Tiga Presiden
Tiga Presiden-Disway--
Saya pilih menu empal gentong. Enak sekali. Sampai tambah satu mangkuk lagi.
Saya tidak malu dengan Mbak Yenny Wahid di kanan saya. Juga pada Fadel Muhammad di kiri saya.
Ruang makan di gedung MPR Senayan itu tidak penuh. Saya bisa pindah-pindah meja. Dari meja empal gentong ke meja Mbak Yenny.
Tokoh-tokoh lain pilih langsung pulang. Acara penyerahan putusan MPR ke keluarga Presiden Abdurrahman Wahid memang sudah selesai. Tinggal makan-makan.
Saya perlu makan agak lama agar mendapat bahan tulisan ini lebih lengkap.
Saya pun bisa bertanya ke Mbak Yenny: soal justru Partai Kebangkitan Bangsa yang usul agar Tap MPR yang berisi pelengseran Gus Dur dicabut.
"Memang bagi kami itu ganjalan besar sih. Kelak bisa dikapitalisasi PKB di akar rumput," ujar Mbak Yenny. "Padahal masalah kami dengan PKB belum selesai," tambahnya.
Saya juga lama tidak bertemu Wakil Ketua MPR Hidayat Nur Wahid. Saya sengaja pilih satu lift dengan mantan ketua umum Partai Keadilan Sejahtera itu.

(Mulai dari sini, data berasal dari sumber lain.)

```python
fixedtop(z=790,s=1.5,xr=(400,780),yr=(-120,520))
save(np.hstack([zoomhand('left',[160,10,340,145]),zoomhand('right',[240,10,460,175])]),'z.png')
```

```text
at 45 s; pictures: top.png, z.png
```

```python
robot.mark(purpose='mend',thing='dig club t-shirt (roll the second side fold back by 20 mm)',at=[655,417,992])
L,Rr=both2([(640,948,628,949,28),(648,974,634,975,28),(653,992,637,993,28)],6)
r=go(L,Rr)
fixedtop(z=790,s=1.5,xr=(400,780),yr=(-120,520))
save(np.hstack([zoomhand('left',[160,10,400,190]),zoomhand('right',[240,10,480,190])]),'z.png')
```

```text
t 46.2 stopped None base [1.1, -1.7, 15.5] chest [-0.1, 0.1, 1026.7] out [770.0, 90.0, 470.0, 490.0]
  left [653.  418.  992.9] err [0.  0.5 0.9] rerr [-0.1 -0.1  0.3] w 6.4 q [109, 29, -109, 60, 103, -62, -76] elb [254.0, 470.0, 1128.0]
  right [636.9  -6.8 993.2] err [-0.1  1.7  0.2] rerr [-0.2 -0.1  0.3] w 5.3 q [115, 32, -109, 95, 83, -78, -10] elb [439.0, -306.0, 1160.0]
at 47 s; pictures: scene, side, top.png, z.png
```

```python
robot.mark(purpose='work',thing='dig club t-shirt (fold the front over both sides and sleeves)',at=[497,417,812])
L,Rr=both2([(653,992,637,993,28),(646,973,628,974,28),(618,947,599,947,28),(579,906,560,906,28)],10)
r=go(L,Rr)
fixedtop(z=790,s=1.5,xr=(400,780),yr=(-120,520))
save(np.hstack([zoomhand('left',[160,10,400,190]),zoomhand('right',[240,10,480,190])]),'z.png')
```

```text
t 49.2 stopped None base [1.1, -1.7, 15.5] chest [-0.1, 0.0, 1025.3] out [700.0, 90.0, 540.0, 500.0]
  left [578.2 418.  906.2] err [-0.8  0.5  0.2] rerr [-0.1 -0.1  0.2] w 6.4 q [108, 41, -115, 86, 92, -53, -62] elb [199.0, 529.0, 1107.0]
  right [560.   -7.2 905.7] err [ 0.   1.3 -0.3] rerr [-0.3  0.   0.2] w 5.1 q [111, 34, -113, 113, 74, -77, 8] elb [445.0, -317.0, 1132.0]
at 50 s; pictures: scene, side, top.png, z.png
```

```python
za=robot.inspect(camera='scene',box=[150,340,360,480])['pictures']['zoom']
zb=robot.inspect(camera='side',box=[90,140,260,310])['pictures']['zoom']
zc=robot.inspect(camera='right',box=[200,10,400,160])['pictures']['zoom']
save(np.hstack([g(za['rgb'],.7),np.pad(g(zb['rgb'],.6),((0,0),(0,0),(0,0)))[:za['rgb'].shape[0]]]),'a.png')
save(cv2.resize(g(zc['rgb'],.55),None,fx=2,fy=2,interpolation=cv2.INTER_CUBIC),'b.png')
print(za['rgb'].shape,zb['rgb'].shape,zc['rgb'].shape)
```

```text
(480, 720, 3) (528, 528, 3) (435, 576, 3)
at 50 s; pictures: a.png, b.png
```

Dari cerita Nur Wahid saya baru tahu bagaimana asal-usul pencabutan tiga Tap MPR sekarang ini.
Awalnya pimpinan MPR menerima surat dari Menteri Hukum dan Hak Asasi Manusia Yasonna Laoly. Itu sekitar dua minggu sebelum Laoly diganti. Isinya: minta Tap MPR yang menyatakan Presiden Bung Karno terlibat G30S/PKI dicabut.
Dari situlah lantas Golkar dapat ide untuk juga mengirim surat ke pimpinan MPR: agar Tap MPR yang berisi Presiden Soeharto terlibat korupsi dan KKN ikut dicabut.
Lalu PKB juga kirim surat serupa. Isinya: agar Tap MPR yang berisi Presiden Gus Dur melanggar konstitusi dicabut.
Pimpinan MPR pun berunding. Rapat dipimpin Ketua MPR Bambang Soesatyo.
Saat itulah Wakil Ketua MPR asal PDI-Perjuangan Ahmad Basarah usul: bagaimana kalau ia melapor dulu ke Megawati Soekarnoputri. Ia akan membicarakan surat Yasonna itu ke ketua umum PDI-Perjuangan lebih dulu.